The article states, “Upwards of 170,000 books, the majority published in the past 20 years, are in LLaMA’s training data. . . . These books are part of a dataset called “Books3,” and its use has not been limited to LLaMA. Books3 was also used to train Bloomberg’s BloombergGPT, EleutherAI’s GPT-J—a popular open-source model—and likely other generative-AI programs now embedded in websites across the internet.”
According to an interview in the story with the creator of the Books3 dataset of pirated books, it appears Books3 was created with altruistic intentions. Reisner interviewed the independent developer of Books3, Shawn Presser, who said he created the dataset to give independent developers “OpenAI-grade training data,” in fear of large AI companies having a monopoly over generative AI tools.
The 2023 State of Marketing AI Report findings
Marketing AI Institute, in partnership with Drift, just released our third-annual State of Marketing AI Report. The 2023 State of Marketing AI Report contains responses from 900+ marketers on AI understanding, usage, and adoption. In it, we’ve got tons of insights on how marketers understand, use, and buy AI technology, the top outcomes marketers want from AI, the top barriers they face when adopting AI, how the industry feels about AI's impact on jobs and society, who owns AI within companies, and much more. Paul and Mike talk about some of the most interesting findings from the data.

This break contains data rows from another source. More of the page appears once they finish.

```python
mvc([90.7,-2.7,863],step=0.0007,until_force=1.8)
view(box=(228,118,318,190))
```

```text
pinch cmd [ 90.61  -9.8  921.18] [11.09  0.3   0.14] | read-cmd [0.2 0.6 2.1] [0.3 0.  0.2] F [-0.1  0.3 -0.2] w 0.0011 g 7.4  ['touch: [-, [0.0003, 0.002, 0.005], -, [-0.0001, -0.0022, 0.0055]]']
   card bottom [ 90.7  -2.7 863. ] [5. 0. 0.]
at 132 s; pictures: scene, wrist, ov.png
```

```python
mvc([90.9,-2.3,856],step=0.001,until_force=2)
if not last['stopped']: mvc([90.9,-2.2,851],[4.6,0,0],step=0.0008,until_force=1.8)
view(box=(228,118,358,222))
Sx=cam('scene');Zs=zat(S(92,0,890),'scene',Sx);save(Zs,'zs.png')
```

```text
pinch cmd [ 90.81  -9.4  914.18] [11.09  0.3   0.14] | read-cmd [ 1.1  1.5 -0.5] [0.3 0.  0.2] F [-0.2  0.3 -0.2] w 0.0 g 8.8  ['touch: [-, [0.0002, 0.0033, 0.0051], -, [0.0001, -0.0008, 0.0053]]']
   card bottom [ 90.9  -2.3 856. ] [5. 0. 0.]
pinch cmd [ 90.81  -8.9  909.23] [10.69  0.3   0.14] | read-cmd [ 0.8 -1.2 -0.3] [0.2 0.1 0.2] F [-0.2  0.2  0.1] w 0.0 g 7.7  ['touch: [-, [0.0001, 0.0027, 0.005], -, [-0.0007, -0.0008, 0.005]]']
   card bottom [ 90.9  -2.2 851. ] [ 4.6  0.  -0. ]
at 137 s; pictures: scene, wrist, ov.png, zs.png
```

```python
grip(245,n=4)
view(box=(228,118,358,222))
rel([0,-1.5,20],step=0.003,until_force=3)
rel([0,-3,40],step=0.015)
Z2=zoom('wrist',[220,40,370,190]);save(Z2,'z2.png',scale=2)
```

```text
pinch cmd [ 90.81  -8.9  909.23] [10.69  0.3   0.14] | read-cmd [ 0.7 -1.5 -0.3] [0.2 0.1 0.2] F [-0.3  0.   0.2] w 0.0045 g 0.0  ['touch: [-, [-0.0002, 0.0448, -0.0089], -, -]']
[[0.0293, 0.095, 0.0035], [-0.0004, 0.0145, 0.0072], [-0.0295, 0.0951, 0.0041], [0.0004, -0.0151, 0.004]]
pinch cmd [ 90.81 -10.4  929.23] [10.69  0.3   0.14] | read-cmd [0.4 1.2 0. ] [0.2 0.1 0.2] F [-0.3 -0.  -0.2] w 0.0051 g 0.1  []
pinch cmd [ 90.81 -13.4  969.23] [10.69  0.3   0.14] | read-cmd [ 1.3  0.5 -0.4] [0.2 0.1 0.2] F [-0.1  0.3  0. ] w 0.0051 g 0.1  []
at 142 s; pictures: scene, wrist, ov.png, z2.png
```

You can now fine-tune GPT-3.5 Turbo
OpenAI just announced a big update: You can now fine-tune GPT-3.5 Turbo to your own use cases. This means you can customize the base GPT-3.5 Turbo model to your own needs, so they perform much better on use cases that may be custom to your organization’s specific needs. For instance, you might fine-tune GPT-3.5 Turbo to better understand text that’s highly specific to your industry or business. You might also fine-tune models to sound more like your brand in their outputs or remember specific examples or preferences when producing outputs, so you don’t have to spend resources and bandwidth on highly complex prompts every time you use a model. Notably, OpenAI says: “Early tests have shown a fine-tuned version of GPT-3.5 Turbo can match, or even outperform, base GPT-4-level capabilities on certain narrow tasks.” They also note fine-tuning for GPT-4 will be coming this fall.
Plus…the rapid-fire topics this week are interesting, so stick around for the full episode.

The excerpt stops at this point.